It’s nearly forty years since my husband and I decided to live simply. For
a start, we moved to the country and he left his pension-related job.
By trial, error and default, within a couple of years, we were living with no
plumbing, or electricity and with hens, ducks, goats as well as our children.
The life was unquestionably simple, because it held so many responsibilities;
livestock to be fed and milked, lamps to be filled and trimmed (by daylight) children
to be readied for school and a living to be earned. One day was very much like
the next, only differentiated by the seasonal changes.
We never had a television, but, at night, from the Autumn Equinox to the Spring
Equinox, we read aloud in the evenings. The allotted half an hour often stretched
to much longer, we all enjoyed it so much. At other times we sang and made music,
played word games and board games, or cards, as well as spinning, knitting, or
carving and so on during the rest of those dark nights of winter.
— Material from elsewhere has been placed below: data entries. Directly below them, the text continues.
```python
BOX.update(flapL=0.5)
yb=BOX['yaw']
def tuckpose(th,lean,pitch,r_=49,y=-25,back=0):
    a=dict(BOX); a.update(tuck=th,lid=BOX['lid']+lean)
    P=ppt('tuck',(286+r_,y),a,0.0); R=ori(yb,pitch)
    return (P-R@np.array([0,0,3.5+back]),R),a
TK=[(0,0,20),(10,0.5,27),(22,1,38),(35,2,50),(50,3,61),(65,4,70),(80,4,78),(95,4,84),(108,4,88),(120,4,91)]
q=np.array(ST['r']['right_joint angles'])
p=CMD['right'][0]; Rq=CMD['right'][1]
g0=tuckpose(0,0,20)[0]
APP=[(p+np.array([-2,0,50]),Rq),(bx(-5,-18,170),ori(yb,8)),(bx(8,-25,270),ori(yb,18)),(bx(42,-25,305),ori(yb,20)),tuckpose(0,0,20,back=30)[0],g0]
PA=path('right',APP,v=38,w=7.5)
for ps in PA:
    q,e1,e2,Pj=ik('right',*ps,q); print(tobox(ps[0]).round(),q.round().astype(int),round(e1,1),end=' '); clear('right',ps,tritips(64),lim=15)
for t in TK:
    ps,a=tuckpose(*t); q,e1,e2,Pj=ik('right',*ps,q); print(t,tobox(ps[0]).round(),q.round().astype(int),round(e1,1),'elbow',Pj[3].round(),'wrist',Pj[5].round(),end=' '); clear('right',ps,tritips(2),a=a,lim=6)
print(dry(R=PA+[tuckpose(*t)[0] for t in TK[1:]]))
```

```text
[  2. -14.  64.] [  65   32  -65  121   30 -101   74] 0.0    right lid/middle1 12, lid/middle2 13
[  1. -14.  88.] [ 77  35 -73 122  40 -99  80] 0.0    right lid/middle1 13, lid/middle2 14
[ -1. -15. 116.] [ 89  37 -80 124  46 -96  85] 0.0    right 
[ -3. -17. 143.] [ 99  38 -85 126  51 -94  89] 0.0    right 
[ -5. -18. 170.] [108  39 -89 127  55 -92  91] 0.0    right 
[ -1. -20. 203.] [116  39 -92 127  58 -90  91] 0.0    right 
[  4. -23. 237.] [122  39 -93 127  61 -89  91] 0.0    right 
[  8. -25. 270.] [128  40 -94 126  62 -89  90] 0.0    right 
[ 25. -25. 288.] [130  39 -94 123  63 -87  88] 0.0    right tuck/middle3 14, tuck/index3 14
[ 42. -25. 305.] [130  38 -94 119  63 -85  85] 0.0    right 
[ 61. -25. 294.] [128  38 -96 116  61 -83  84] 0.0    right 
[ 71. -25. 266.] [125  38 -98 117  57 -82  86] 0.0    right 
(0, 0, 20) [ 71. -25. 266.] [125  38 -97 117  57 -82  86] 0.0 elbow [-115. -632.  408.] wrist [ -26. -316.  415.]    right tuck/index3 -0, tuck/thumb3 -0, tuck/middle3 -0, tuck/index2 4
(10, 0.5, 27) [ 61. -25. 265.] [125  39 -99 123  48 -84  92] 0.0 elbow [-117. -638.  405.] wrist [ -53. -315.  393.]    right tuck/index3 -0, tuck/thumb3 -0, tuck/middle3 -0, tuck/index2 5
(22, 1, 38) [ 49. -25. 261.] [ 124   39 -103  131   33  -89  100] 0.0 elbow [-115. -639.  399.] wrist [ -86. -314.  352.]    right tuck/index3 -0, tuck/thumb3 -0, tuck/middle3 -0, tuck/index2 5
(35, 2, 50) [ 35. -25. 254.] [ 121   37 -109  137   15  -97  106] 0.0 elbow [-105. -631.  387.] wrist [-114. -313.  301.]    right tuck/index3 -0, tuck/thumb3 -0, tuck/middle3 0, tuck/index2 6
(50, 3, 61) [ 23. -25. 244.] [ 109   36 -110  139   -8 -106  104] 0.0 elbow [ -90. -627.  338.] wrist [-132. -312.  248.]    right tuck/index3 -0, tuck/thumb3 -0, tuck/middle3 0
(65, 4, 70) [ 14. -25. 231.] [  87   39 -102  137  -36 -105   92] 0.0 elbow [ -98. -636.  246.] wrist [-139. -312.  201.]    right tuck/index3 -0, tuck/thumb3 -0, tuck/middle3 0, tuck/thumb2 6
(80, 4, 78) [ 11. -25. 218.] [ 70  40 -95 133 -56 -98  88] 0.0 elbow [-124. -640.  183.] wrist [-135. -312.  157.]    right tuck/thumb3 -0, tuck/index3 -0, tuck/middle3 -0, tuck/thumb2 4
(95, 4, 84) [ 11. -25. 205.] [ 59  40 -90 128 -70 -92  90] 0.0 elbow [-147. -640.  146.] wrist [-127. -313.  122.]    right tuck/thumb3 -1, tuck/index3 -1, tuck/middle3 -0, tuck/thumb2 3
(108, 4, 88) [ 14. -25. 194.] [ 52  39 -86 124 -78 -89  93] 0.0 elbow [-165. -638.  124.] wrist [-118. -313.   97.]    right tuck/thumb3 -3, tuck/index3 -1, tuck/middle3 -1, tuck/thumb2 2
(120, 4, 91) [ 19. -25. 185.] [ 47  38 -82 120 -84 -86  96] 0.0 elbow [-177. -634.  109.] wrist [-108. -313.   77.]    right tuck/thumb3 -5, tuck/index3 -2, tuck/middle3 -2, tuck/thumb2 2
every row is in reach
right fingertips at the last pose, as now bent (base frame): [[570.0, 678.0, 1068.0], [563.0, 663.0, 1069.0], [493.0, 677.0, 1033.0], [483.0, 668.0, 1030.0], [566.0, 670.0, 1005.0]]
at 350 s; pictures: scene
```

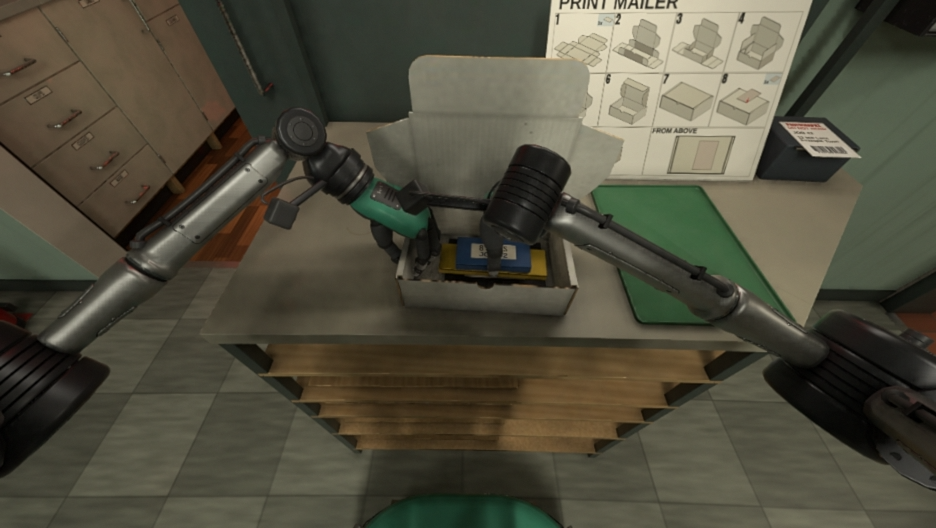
We lived for eight years without a radio, although we took a daily paper, which
arrived with the post. It was only when our oldest child reached twelve years
of age and asked for a radio that we bought one, re-discovering rapidly, our pointless
addiction to news bulletins!
Our reason for making life so labour-intensive came from learning of the Benedictine
monastic rule where monks spent eight hours of every twenty-four sleeping, eight
about the busy-ness of living and eight on the contemplative life. As creative
people, we substituted our creativity for the contemplation. In this way, we hoped
to keep our minds and bodies fit and healthy. Looking back over the years, it’s
worked!
The years of living without electricity allowed us to recognise the benefits.
There was no circuitry to disrupt the natural etheric energies of our dwellings;
peacefulness and tranquillity have always pervaded the house. Using outdoor toilets
of varying sorts, has allowed me to indulge my life-long distaste for toilets
in houses, especially in bathrooms!
Having no bathroom has never been a bother; if one is healthy, one cleans oneself
and a basin of water and a sponge is quite sufficient. I can remember wonderful
bathnights in front of a roaring fire, or showers taken under broken spouting
after a hot day’s work, or dips in the river on sunny mornings. Being clean
is in the head! Even people with posh bathrooms, if their heads aren’t clear,
have been known to smell.
My husband named our life, “The Bucket Economy”, because the important
items came and went through the front door in a bucket: drinking water from the
well, washing water from the roof, turf and timber for the fires, ashes from the
same, grey-water slops and food scraps.
Mindful of the hazards of using organochlorine fungicides in paints, sixteen years
ago we began to use ecological, orange-oil protected paints. All our curtains,
bedding and floor coverings have always been from natural fibres; they are warmer
and stay clean longer than the static-electricity-holding man-made fibres. Mindfulness
has really been the agent by which we’ve tuned our lives, allowing true
necessity to dictate how much we used of current technology. Seventeen years without
a car stopped when, through a failing heart, my husband needed one again. No one
lifestyle is perfect, ecologically, or otherwise and compromise is always an option.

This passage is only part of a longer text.